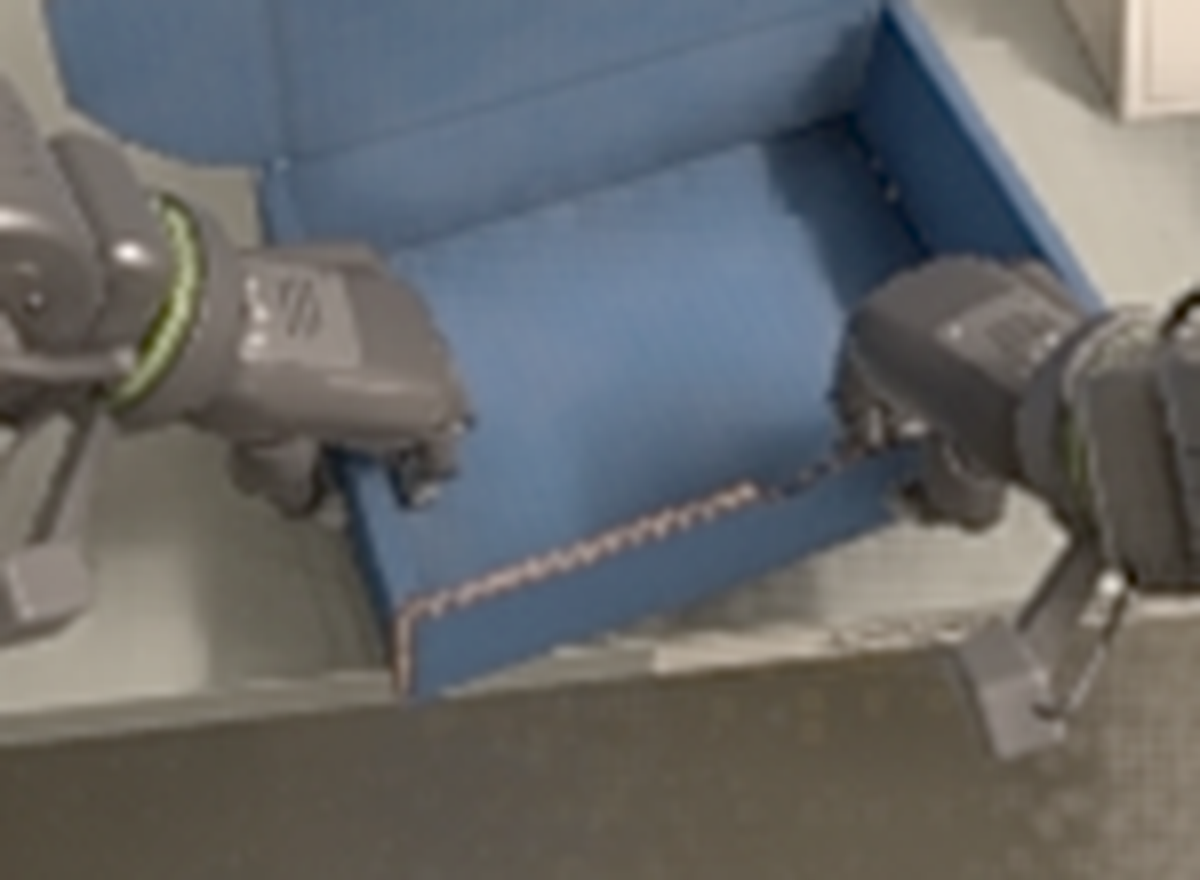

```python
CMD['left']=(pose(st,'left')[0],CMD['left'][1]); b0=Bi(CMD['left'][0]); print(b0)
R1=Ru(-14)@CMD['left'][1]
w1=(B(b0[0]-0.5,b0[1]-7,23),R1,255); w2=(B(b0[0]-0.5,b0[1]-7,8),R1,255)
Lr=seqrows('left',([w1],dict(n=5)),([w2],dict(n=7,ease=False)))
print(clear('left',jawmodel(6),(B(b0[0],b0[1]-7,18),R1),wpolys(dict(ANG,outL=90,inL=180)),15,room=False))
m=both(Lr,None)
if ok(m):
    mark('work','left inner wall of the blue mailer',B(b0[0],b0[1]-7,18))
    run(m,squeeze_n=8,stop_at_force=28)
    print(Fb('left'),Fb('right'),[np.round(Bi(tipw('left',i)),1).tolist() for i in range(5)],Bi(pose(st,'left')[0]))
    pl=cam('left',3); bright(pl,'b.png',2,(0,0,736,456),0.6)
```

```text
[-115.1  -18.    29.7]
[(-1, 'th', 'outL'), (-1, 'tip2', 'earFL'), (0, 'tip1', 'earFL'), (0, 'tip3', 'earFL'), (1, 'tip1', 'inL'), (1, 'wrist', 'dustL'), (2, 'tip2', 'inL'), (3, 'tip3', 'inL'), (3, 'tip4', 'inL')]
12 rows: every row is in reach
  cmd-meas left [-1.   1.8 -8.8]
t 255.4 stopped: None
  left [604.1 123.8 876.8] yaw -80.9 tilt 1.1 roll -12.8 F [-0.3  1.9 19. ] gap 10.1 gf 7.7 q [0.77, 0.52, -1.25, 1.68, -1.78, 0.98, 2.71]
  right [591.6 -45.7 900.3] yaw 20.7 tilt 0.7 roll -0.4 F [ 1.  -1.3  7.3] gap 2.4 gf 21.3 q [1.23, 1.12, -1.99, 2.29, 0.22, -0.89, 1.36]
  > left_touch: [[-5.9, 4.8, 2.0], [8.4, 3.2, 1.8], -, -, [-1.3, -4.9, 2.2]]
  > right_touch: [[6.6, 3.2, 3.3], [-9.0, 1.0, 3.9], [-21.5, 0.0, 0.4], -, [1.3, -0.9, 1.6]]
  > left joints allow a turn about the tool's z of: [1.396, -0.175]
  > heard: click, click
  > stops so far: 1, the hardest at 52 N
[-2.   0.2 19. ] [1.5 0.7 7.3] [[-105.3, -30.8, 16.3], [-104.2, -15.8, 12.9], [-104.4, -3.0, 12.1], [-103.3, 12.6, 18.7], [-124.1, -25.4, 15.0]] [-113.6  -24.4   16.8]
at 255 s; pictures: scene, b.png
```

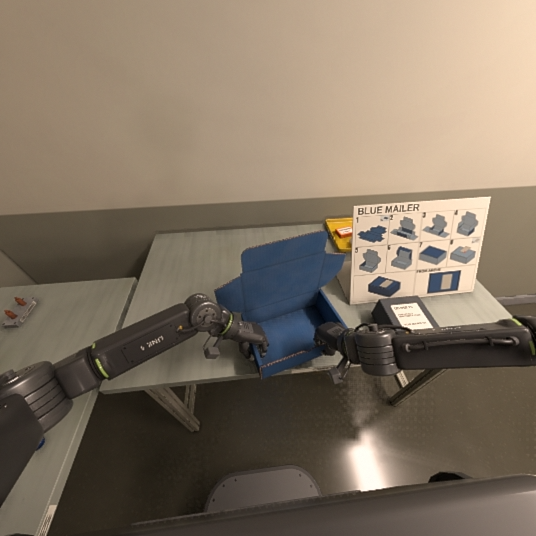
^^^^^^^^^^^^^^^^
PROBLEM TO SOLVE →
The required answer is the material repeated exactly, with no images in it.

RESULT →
```python
CMD['left']=(pose(st,'left')[0],CMD['left'][1]); b0=Bi(CMD['left'][0]); print(b0)
R1=Ru(-14)@CMD['left'][1]
w1=(B(b0[0]-0.5,b0[1]-7,23),R1,255); w2=(B(b0[0]-0.5,b0[1]-7,8),R1,255)
Lr=seqrows('left',([w1],dict(n=5)),([w2],dict(n=7,ease=False)))
print(clear('left',jawmodel(6),(B(b0[0],b0[1]-7,18),R1),wpolys(dict(ANG,outL=90,inL=180)),15,room=False))
m=both(Lr,None)
if ok(m):
    mark('work','left inner wall of the blue mailer',B(b0[0],b0[1]-7,18))
    run(m,squeeze_n=8,stop_at_force=28)
    print(Fb('left'),Fb('right'),[np.round(Bi(tipw('left',i)),1).tolist() for i in range(5)],Bi(pose(st,'left')[0]))
    pl=cam('left',3); bright(pl,'b.png',2,(0,0,736,456),0.6)
```

```text
[-115.1  -18.    29.7]
[(-1, 'th', 'outL'), (-1, 'tip2', 'earFL'), (0, 'tip1', 'earFL'), (0, 'tip3', 'earFL'), (1, 'tip1', 'inL'), (1, 'wrist', 'dustL'), (2, 'tip2', 'inL'), (3, 'tip3', 'inL'), (3, 'tip4', 'inL')]
12 rows: every row is in reach
  cmd-meas left [-1.   1.8 -8.8]
t 255.4 stopped: None
  left [604.1 123.8 876.8] yaw -80.9 tilt 1.1 roll -12.8 F [-0.3  1.9 19. ] gap 10.1 gf 7.7 q [0.77, 0.52, -1.25, 1.68, -1.78, 0.98, 2.71]
  right [591.6 -45.7 900.3] yaw 20.7 tilt 0.7 roll -0.4 F [ 1.  -1.3  7.3] gap 2.4 gf 21.3 q [1.23, 1.12, -1.99, 2.29, 0.22, -0.89, 1.36]
  > left_touch: [[-5.9, 4.8, 2.0], [8.4, 3.2, 1.8], -, -, [-1.3, -4.9, 2.2]]
  > right_touch: [[6.6, 3.2, 3.3], [-9.0, 1.0, 3.9], [-21.5, 0.0, 0.4], -, [1.3, -0.9, 1.6]]
  > left joints allow a turn about the tool's z of: [1.396, -0.175]
  > heard: click, click
  > stops so far: 1, the hardest at 52 N
[-2.   0.2 19. ] [1.5 0.7 7.3] [[-105.3, -30.8, 16.3], [-104.2, -15.8, 12.9], [-104.4, -3.0, 12.1], [-103.3, 12.6, 18.7], [-124.1, -25.4, 15.0]] [-113.6  -24.4   16.8]
at 255 s; pictures: scene, b.png
```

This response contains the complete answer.